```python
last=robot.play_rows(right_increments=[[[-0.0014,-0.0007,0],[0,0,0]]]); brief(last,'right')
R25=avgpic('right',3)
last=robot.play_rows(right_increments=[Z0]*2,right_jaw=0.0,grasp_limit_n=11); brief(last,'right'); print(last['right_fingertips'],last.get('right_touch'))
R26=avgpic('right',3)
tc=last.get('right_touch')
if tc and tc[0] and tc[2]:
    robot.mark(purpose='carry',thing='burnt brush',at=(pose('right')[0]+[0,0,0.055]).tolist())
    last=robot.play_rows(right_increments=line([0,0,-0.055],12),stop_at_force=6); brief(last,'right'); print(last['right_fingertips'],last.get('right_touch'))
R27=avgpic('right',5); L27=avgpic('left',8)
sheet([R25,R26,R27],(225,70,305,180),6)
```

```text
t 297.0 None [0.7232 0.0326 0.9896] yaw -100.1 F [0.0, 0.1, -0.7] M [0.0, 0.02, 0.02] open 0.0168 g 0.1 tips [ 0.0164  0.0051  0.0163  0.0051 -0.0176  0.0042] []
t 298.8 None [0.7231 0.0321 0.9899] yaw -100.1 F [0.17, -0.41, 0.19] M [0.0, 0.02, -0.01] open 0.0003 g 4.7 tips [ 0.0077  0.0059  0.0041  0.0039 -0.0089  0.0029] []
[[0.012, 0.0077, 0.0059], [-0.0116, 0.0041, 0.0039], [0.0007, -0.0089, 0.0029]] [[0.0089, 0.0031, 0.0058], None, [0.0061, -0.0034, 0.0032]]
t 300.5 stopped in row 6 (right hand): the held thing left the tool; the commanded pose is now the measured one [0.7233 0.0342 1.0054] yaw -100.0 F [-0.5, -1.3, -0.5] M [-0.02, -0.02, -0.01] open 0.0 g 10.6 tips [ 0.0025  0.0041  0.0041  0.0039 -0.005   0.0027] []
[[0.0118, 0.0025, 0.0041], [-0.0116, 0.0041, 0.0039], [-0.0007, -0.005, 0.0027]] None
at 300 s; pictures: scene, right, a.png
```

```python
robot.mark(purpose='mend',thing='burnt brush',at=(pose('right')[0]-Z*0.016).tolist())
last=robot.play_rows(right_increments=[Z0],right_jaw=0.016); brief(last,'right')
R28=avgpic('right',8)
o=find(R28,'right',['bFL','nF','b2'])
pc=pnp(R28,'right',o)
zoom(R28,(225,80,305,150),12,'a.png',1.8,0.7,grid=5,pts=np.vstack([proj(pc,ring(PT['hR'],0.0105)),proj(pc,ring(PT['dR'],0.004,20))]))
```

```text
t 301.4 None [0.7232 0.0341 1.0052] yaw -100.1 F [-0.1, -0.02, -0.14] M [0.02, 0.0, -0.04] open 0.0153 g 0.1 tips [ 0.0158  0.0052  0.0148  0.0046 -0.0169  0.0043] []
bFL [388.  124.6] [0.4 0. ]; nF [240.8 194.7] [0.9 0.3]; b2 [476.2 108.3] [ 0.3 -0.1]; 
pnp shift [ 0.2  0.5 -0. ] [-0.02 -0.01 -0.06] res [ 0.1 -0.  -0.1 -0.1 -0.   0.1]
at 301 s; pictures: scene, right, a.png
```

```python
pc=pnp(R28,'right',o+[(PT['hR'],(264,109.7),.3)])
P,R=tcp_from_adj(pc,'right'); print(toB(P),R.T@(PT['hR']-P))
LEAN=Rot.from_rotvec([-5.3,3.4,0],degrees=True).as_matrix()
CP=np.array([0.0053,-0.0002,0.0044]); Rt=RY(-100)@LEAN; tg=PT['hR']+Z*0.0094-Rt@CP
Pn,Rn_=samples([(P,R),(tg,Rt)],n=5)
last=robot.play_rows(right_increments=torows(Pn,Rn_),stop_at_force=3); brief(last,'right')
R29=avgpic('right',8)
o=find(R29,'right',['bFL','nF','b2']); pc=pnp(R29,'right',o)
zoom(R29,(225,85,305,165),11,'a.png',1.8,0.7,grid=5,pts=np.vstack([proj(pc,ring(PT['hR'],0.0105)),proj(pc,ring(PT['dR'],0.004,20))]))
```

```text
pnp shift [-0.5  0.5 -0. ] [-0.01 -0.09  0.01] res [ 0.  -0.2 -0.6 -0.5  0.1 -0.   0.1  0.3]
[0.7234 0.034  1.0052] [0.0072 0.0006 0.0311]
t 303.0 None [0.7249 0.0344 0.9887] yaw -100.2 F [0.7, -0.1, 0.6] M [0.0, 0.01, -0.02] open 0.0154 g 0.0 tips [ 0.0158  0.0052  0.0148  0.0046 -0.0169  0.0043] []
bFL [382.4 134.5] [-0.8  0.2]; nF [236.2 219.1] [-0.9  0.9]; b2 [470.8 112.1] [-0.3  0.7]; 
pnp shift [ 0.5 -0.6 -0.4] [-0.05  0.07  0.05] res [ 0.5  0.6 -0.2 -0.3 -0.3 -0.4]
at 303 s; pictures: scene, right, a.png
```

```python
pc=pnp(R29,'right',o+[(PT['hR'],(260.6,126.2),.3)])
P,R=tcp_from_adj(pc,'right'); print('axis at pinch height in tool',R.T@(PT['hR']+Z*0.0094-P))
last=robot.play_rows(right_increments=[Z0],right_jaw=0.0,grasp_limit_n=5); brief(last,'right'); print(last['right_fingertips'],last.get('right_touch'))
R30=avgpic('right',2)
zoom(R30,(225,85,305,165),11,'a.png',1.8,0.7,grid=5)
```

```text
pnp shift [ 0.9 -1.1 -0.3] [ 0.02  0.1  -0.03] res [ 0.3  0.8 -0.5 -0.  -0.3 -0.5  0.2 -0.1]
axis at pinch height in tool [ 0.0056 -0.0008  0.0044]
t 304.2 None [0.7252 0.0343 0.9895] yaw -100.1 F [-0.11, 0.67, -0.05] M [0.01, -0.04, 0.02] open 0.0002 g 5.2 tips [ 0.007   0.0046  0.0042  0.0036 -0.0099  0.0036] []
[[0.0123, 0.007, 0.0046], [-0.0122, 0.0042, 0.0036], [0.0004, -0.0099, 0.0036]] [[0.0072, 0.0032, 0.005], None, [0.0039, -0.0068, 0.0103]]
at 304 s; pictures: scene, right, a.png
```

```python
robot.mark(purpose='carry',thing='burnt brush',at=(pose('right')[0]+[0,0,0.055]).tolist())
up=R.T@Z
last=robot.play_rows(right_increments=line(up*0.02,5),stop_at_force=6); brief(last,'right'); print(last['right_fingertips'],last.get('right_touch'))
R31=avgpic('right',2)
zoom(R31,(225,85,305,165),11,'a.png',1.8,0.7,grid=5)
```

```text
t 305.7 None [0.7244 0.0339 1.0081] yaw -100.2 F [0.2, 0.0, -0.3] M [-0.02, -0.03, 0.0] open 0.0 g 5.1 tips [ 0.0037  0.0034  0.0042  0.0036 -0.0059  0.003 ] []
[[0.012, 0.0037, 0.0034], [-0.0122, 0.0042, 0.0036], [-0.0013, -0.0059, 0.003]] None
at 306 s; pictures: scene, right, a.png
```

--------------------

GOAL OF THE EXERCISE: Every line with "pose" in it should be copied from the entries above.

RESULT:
    robot.mark(purpose='carry',thing='burnt brush',at=(pose('right')[0]+[0,0,0.055]).tolist())
t 300.5 stopped in row 6 (right hand): the held thing left the tool; the commanded pose is now the measured one [0.7233 0.0342 1.0054] yaw -100.0 F [-0.5, -1.3, -0.5] M [-0.02, -0.02, -0.01] open 0.0 g 10.6 tips [ 0.0025  0.0041  0.0041  0.0039 -0.005   0.0027] []
robot.mark(purpose='mend',thing='burnt brush',at=(pose('right')[0]-Z*0.016).tolist())
robot.mark(purpose='carry',thing='burnt brush',at=(pose('right')[0]+[0,0,0.055]).tolist())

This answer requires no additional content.